Putin hat im 2. Tschetschenienkrieg Grosny mit Flächenbombardements aus der Luft und massivem Artillerietrommelfeuer ausradieren lassen. Etwas, was er durch seine Propaganda der ukrainischen Seite heute unterstellt, diese im Unterschied zu ihm aber nie unternommen hat. Es starben damals innerhalb von 14 Tagen 20.000 bis 30.000 Zivilisten.

Zitat von andreu66
Russland bleibt auch weiterhin das bevölkerungsreichste Land Europas, trotz intensivster Anstrengungen der Deutschen im 2.Weltkrieg. Russland ist rohstoffreich und Russland ist riesig, daher wird Russland immer wichtig sein und es muss die Aufgabe Europas sein, dieses Land näher an sich heran zu führen, statt es mit Hetze und dummer Propaganda und lächerlichen Sanktionen zum Gegner hochzuhypen. Gefragt ist mehr Steinmeier und weniger Rasmussen, Tusk, v.d. Leyen, Hagel usw.
Entschuldigung, die Hetze wird von den russischen Staatsmedien betrieben, die unisono behaupten, in Kiew würden die Faschisten regieren und diese würde KZs betreiben und Völkermord begehen.

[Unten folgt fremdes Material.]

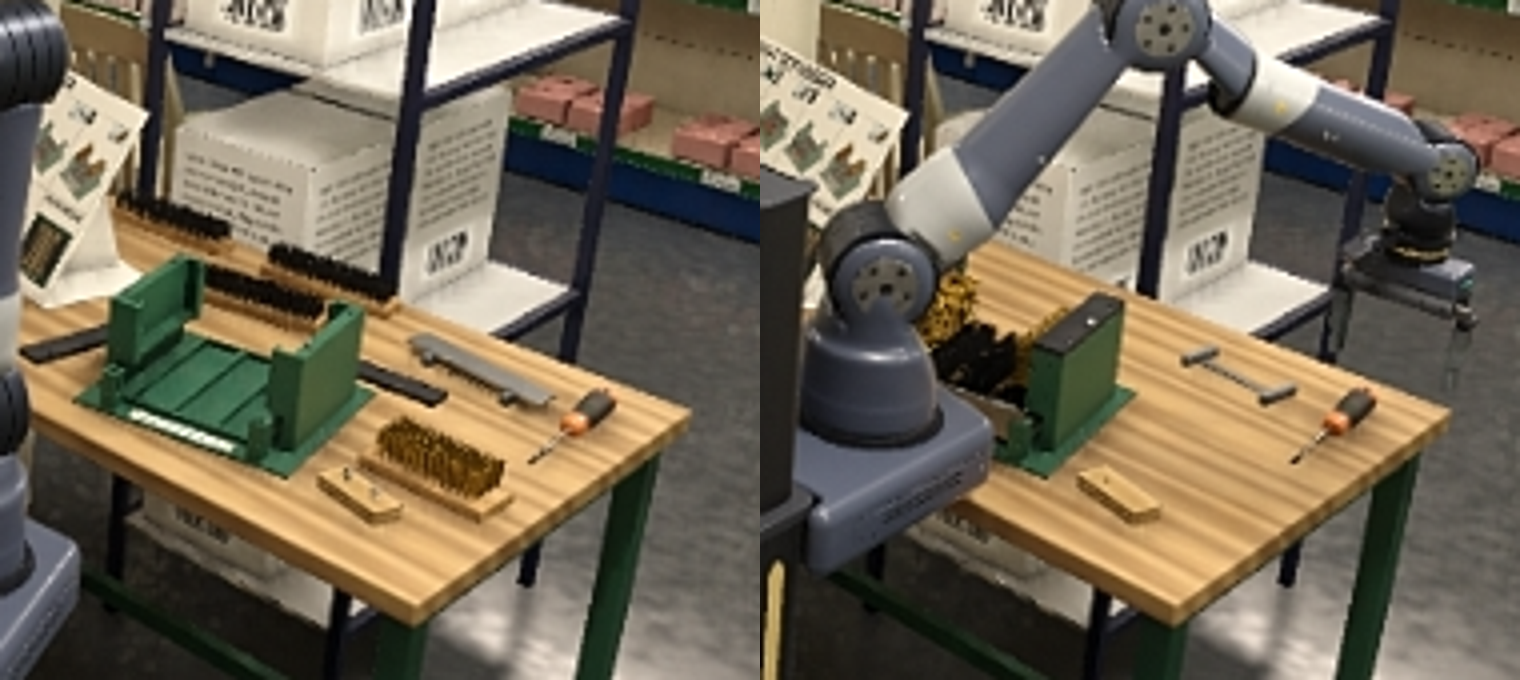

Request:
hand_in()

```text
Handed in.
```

Wer solche Nachrichten in der Ostukraine täglich sieht und hört, der bekommt zwangsläufig Angst und greift zur Waffe. Das russische Regime ist somit direkt für die Eskalation in der Ostukraine verantwortlich.

Dagegen sehe ich keine Talkshow in unserem TV, zu der nicht russ. Offizielle oder Regimemedienvertreter eingeladen wurden. Der russische Standpunkt wurde auch von anderen Diskutanten in DE so massiv vertreten (z.B. bei Illner), dass diese Leute teilweise gar zu sagen brauchten und grinsend zuschauten.
Und wenn die Sanktionen so lächerlich wären, dann würden nicht die ausländischen Investoren ausbleiben, der Rubelkurs abstürzen, das Kapital aus Russland flüchten und die Börsenkurse einbrechen.